In the waning days of the pandemic, sportswriter Ronnie Shuker stuffed his skates, sticks, and backpack into his faithful automobile, Gumpy, named for legendary goaltender Gump Worsley, and set off on a 30,000-mile, coast-to-coast-to-coast investigation of the many ways hockey touches the lives of Canadians. From St. John’s, home of hockey’s most colorful father-son combo, to a frigid barn in Tuktoyaktuk, Northwest Territories, and the world’s largest hockey stick in Duncan, British Columbia, Shuker finds the people and places that make hockey an indelible part of the Canadian experience. He hits famous sites of hockey lore, from the cradle of the game in Windsor, Nova Scotia, to Brantford, Ontario, where streets, highways, schools, and much else bear the name Gretzky, to Vancouver, site of the infamous 1994 and 2011 Canucks riots.
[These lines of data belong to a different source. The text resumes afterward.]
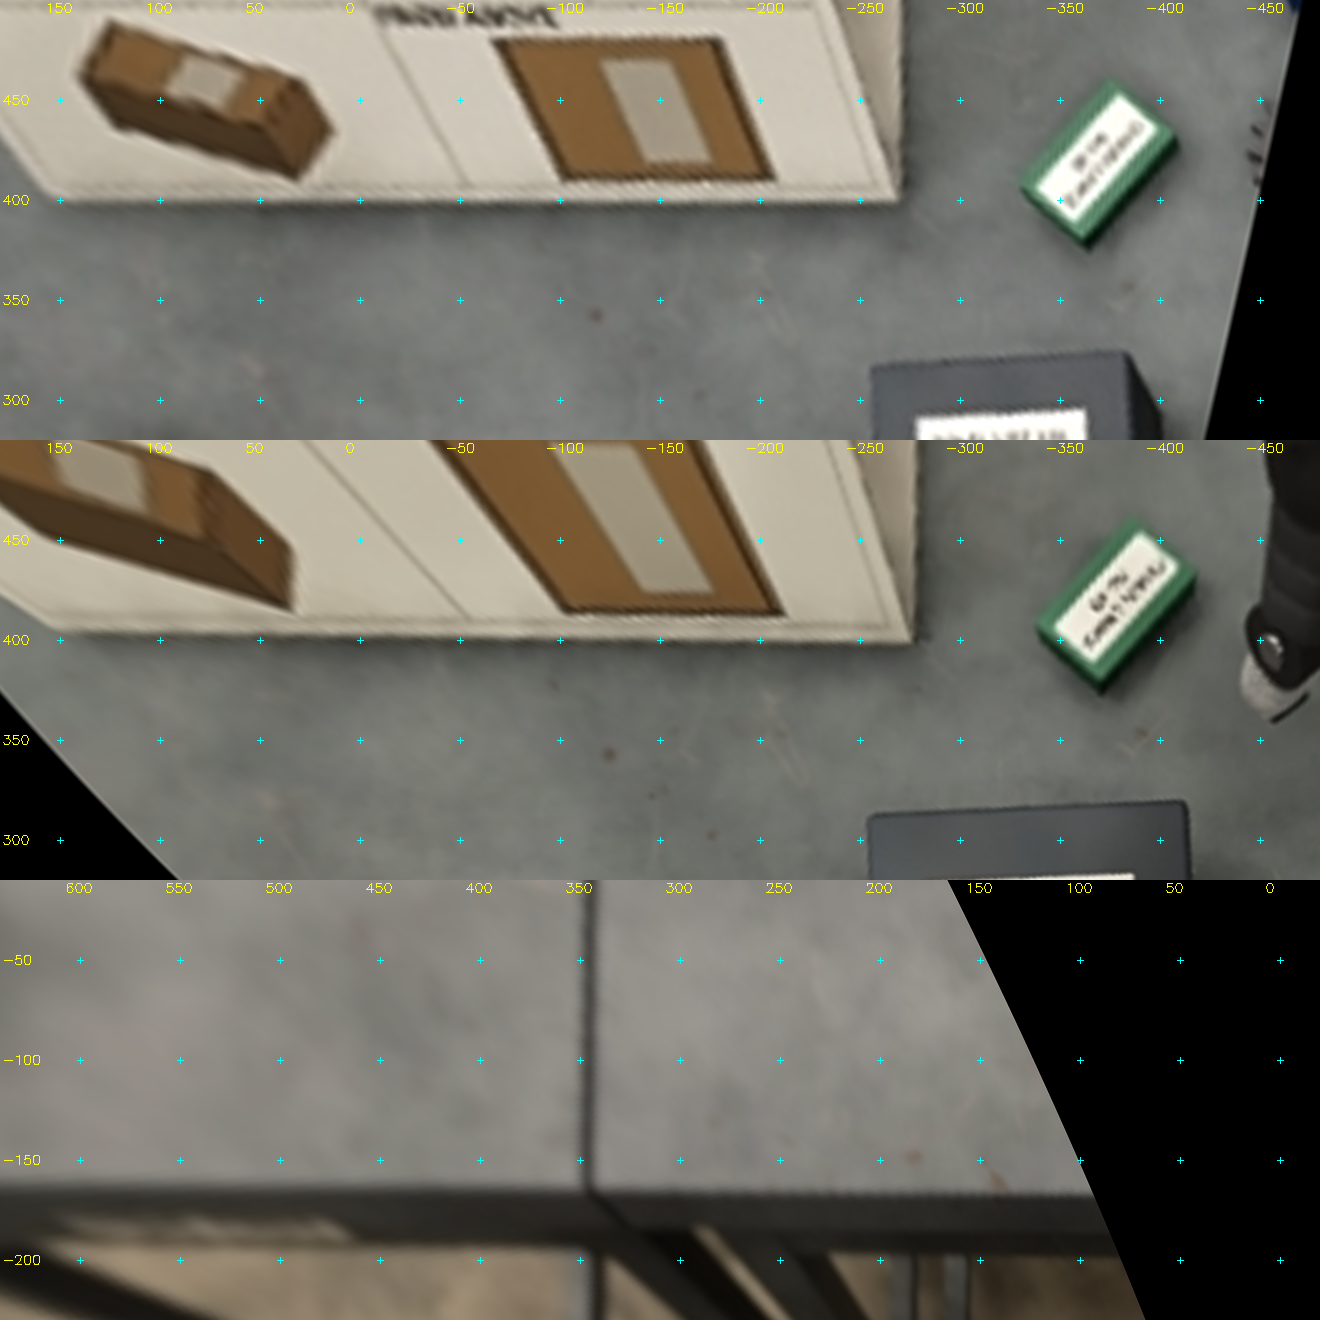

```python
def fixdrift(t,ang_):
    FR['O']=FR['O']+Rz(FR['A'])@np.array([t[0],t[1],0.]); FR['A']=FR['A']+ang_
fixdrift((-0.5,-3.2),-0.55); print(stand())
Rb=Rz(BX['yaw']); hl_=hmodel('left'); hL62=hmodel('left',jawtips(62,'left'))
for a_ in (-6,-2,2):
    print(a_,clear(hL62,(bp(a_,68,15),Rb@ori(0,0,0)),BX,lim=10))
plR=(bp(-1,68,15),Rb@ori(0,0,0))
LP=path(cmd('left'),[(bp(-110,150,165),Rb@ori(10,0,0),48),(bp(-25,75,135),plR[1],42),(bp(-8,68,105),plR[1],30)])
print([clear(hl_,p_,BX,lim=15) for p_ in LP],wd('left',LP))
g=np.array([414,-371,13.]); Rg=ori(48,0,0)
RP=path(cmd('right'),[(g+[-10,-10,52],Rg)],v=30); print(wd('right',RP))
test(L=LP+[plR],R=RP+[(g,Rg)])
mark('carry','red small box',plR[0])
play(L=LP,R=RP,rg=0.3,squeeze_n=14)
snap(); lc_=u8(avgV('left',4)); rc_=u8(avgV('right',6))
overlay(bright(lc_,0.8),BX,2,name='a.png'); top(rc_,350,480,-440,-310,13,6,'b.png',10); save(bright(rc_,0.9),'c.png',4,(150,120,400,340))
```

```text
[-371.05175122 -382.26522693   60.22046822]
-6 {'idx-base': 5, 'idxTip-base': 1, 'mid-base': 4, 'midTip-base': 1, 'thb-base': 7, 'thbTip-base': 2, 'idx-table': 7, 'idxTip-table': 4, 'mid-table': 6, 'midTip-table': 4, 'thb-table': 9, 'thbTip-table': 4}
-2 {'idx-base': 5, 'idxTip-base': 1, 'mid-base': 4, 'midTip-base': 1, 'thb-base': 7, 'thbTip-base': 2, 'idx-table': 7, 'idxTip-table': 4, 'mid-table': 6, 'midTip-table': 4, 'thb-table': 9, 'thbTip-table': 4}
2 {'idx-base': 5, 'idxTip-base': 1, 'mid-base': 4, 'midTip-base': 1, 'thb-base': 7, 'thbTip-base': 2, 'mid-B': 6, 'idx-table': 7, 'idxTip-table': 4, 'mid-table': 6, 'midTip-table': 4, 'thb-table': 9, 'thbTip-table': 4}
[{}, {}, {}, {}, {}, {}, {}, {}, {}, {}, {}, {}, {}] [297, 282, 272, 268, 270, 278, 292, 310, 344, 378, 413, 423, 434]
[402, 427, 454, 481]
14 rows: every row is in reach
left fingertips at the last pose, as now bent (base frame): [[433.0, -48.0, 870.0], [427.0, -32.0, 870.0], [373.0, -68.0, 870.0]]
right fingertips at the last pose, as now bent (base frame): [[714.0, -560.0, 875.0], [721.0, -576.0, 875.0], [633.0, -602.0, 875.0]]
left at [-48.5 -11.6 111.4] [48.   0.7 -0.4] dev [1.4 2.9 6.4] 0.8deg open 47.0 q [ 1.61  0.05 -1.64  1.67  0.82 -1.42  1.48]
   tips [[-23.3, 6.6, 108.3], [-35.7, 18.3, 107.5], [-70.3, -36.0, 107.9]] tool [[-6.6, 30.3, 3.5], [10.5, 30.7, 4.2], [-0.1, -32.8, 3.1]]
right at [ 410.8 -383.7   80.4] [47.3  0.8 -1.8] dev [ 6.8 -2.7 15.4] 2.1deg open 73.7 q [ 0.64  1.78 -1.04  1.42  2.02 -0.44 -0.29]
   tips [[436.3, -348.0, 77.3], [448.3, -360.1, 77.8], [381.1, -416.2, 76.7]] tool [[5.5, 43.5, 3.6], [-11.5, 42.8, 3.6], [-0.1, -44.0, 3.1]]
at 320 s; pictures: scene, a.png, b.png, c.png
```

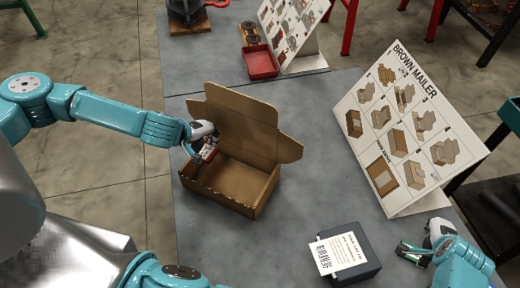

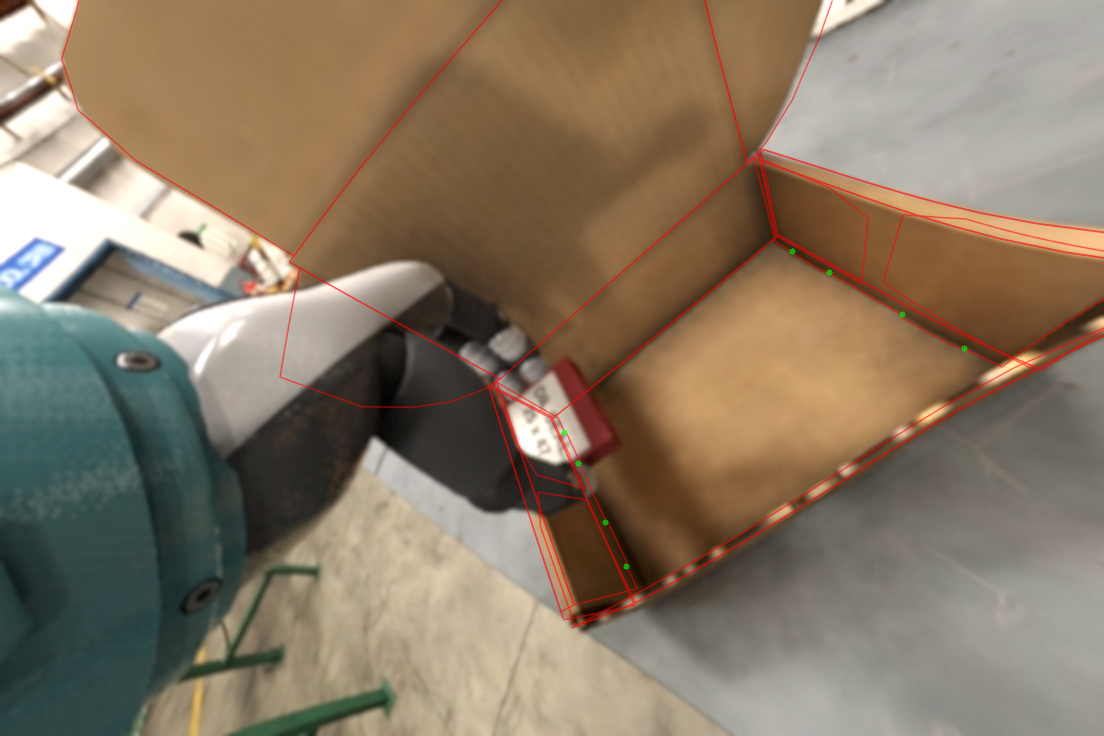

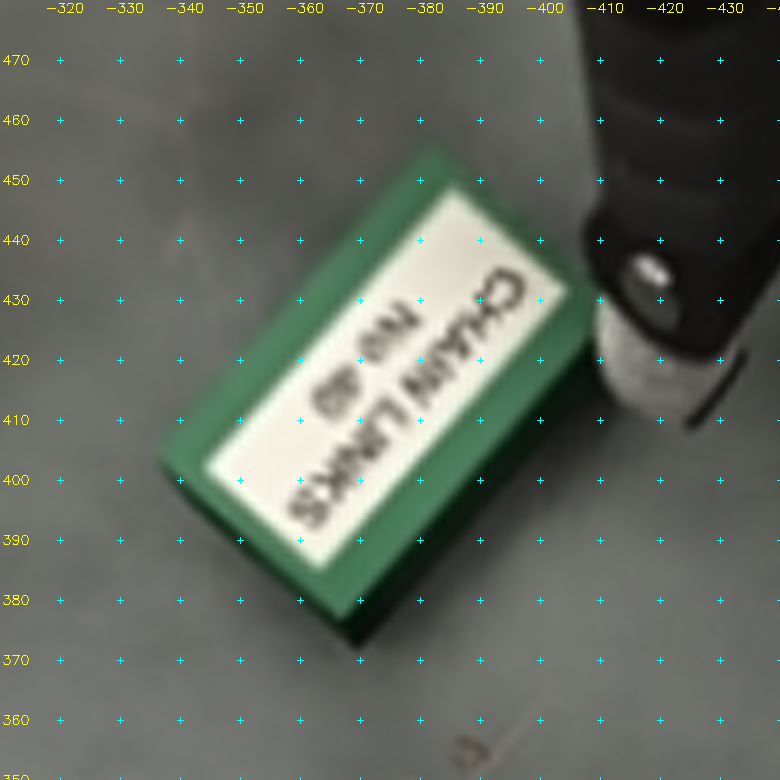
But he also finds the game in unlikely places—crash sites, greenhouses, houseboats, memorials, backyard halls of fame, even a Hutterite colony—where a seemingly endless and always engaging cast of characters, including pros, semipros, beer-league veterans, family, and fans, share unforgettable stories of how pucks have dented their lives.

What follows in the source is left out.